I’ve been thinking a lot about non-negotiables lately in both my personal and professional life. With [gestures vaguely] everything going on around us, it’s never been more important to draw clear lines in the sand. You have to know where you’re flexible, and where compromise simply isn’t an option.
As a manager — someone responsible for the care and feeding of nearly twenty humans — this feels even more critical. Leadership is hard. The pressure is constant, the stakes are high, and the demands come from all directions. But here’s what I’ve learned: if you don’t define the values and boundaries you absolutely won’t bend, your leadership will be reactionary at best, and at worst, just damage control. Without clear non-negotiables, you risk losing yourself, your team’s trust, and ultimately, the ability to lead with integrity. This post is about owning those lines in the sand, early and deliberately, so you can lead with clarity and confidence, even when the pressure hits.

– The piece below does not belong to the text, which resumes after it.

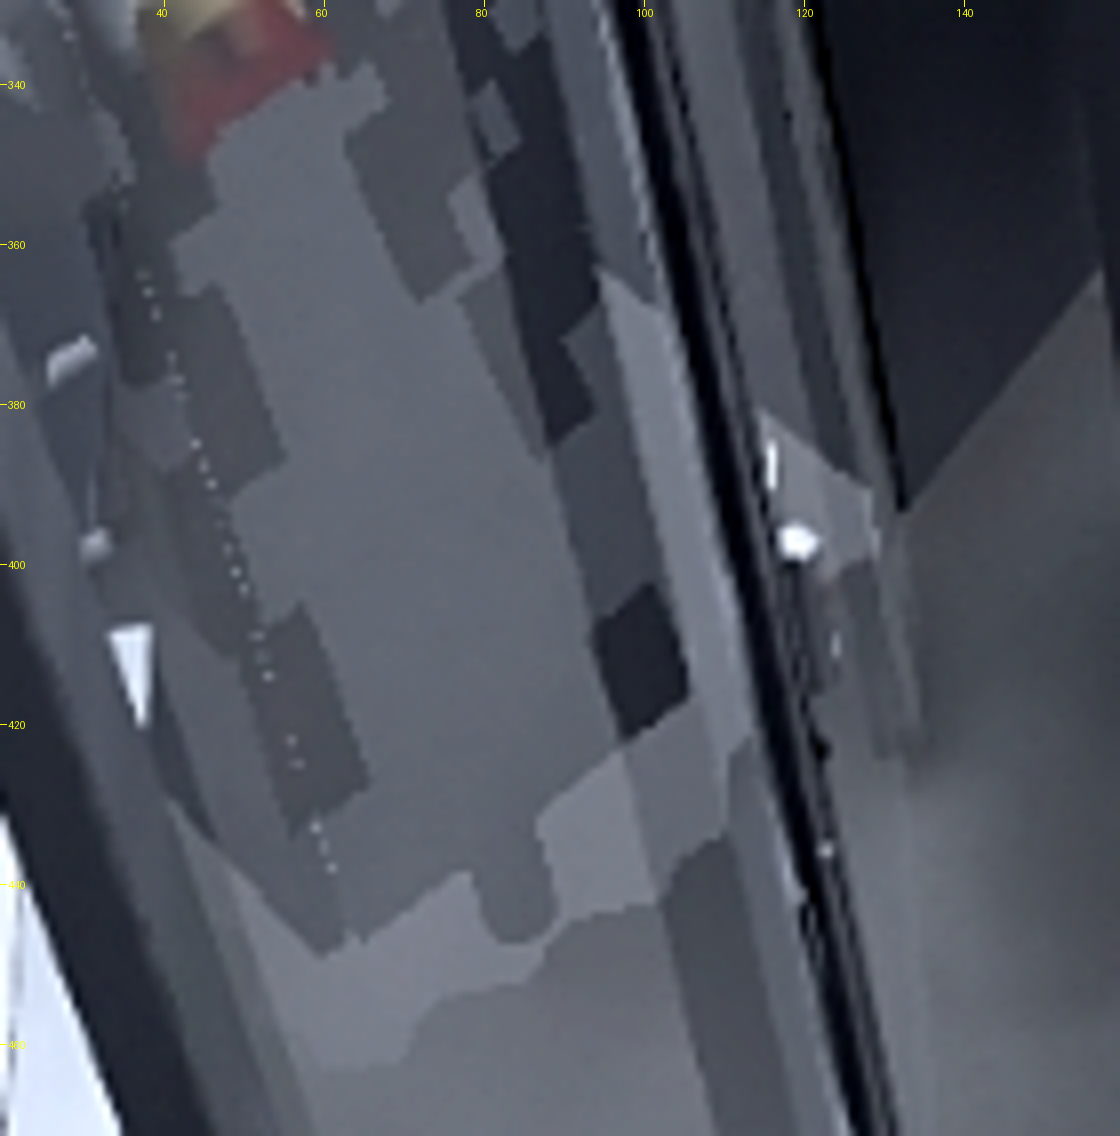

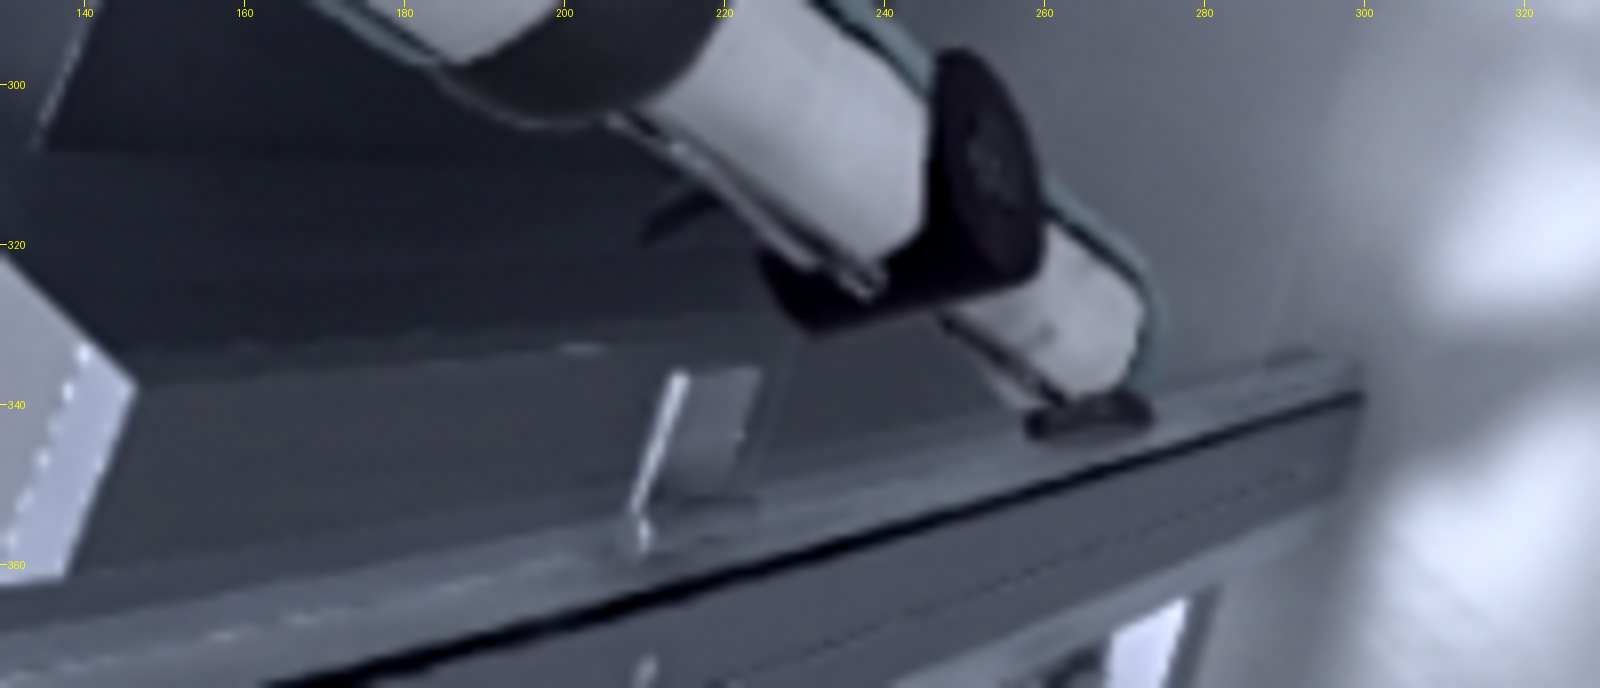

One of the things I’ve come to believe deeply as a leader is this: if you don’t define your non-negotiables, someone else will define them for you.
That “someone” might be your company’s values (or lack of them), it might be your peers, it might be pressure from above, or it might be burnout, inertia, or fear. But make no mistake, the longer you lead without a compass, the more likely you are to wake up one day doing harm you didn’t intend, or tolerating things you would’ve once spoken out against.
So I want to talk about leadership non-negotiables, the lines you draw in the sand, early and deliberately, to anchor the kind of leader you intend to be.
Because if you’re not careful, the job will shape you in ways you didn’t choose.
What Are Non-Negotiables?
To me, they’re not aspirational values. They’re not what you hope to do on a good day when things are calm and your team is thriving. They’re the things you will refuse to compromise on, even under pressure, especially under pressure.
They’re the “I’d rather quit than violate this” statements.
They’re the moments that show your team, and yourself, who you really are.
Mine, for example, look like this:
I will not lie to my direct reports.
No spin, no half-truths. I’d rather say “I can’t tell you that yet” than manipulate someone’s understanding of what’s happening.I will not value output over psychological safety.
Performance matters, but not at the cost of people’s well-being. Unsafe teams burn out. Afraid teams underperform.I will not fire someone without giving them a truly fair chance to succeed.
A Performance Improvement Plan should be a real attempt to support growth, not a slow-motion termination notice. If I can’t stand behind the fairness of the process, I won’t own it.
Why This Matters
When you define these early, and more importantly, declare them, something powerful happens:
You build trust with your team.
People know what to expect from you, even when the news is hard.You hold yourself accountable.
You can’t fudge your way out of a hard moment when you’ve said, out loud, what kind of leader you are.You protect your integrity when the pressure hits.
And if you stay in leadership long enough, it always does.
How to Define Your Own
If you’re not sure where to start, ask yourself:
- What are the moments in leadership I’m most proud of?
- When have I felt complicit in something I wasn’t comfortable with?
- What would I be willing to lose a job over?
Write the answers down. Sit with them. Refine them. Three non-negotiables is plenty. Don’t aim for perfect, aim for true.
Then say them out loud. To your team. To your peers. To your boss, if you’re feeling brave.
Leadership clarity starts with self-honesty.
One Last Thing
It’s easy to fall into thinking that strong values make you inflexible. But I’ve found the opposite to be true.
When you’re clear about your bottom lines, you can lead with more openness, more grace, and more confidence, because you’re no longer making every decision from scratch. You’ve drawn your lines. You’ve said, “This is where I stand.”
And the people around you? They’ll feel it, and trust you more for it.